With the Cold War’s end, Kofi Annan was one SecretaryGeneral who went further than his predecessors in using the “bully pulpit” of his office. He boldly raised the question of the morality of intervention and the duty of the individual to follow his conscience, and he challenged member states to resolve the tensions between state sovereignty and their responsibility to protect ordinary people.
Yet it is true that often, a Secretary-General can raise an awkward question but not dictate the appropriate answer. Annan’s historic speech on intervention made before the General Assembly in 1999 set a thousand flowers blooming at think tanks and among Op-Ed columnists, but did not lead to a single military intervention to protect the oppressed. The UN is often seen embodying international legitimacy, yet the Secretary-General’s pronouncements often have less impact on the conduct of member states than the Pope’s strictures on birth control.
The Secretary-General knows that he can accomplish little without the support of members whose inaction on one issue or another he might otherwise want to denounce. He cannot afford to allow frustration on any one issue to affect his ability to elicit cooperation from governments on a range of others. Annan once made the point by citing an old Ghanaian proverb: “Never hit a man on the head when you have your fingers between his teeth.”
Today’s single-superpower world also means that the Secretary-General must manage a relationship that is vital to the UN’s survival without mortgaging his own integrity and independence. The insistent demands of some in the United States that the UN prove its utility to America — demands that could not have been made in the same terms during the Cold War — oblige a Secretary-General to walk a tightrope between heeding American priorities and the preferences of the membership as a whole.

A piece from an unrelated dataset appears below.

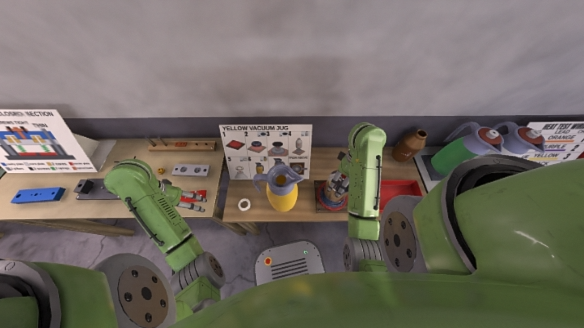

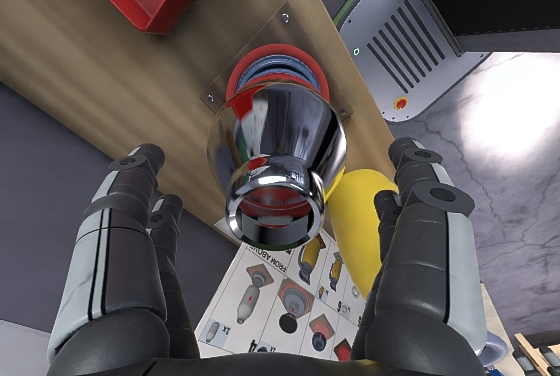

Paradoxically, he can be most useful to the US when he demonstrates his independence from it.
No Secretary-General has enjoyed real independence from governments: The UN operates without embassies or intelligence services, and member states resist any attempt to acquire such capabilities. A Secretary-General’s reach thus cannot exceed his grasp, and his grasp cannot extend across the member states’ frontiers — or their treasuries.
Indeed, the next Secretary-General will command great diplomatic legitimacy, and even greater media visibility, but less political power than the language of the UN Charter suggests. To be effective, she — since all signs point to the likelihood of a “she” — must be skilled at managing staff and budgets, gifted at public diplomacy (and its behind-thescenes variant), and able to engage the loyalties of a wide array of external actors, including non-governmental organisations, business groups, and journalists.
From India’s point of view, she must be careful not to put a foot wrong on sensitive issues like Kashmir; to recognise India’s legitimate desire to play an influential role on the world stage, including on the Security Council; and to appoint effective Indians to senior positions in the UN system. She also must convince the nations of the developing South that their interests are uppermost in her mind while ensuring that she can work effectively with the wealthy and powerful North. She must recognise the power and the prerogatives of the Security Council, especially its five permanent members, while staying attentive to the priorities and passions of the General Assembly. And she must present member states with politically achievable proposals and implement her mandates within the means they provide her.
Above all, the Secretary-General needs a vision of the higher purpose of her office and an awareness of its potential and limitations. In other words, to be successful, she must conceive and project a vision of the UN as it should be, while administering and defending the organisation as it is. Truly an impossible job.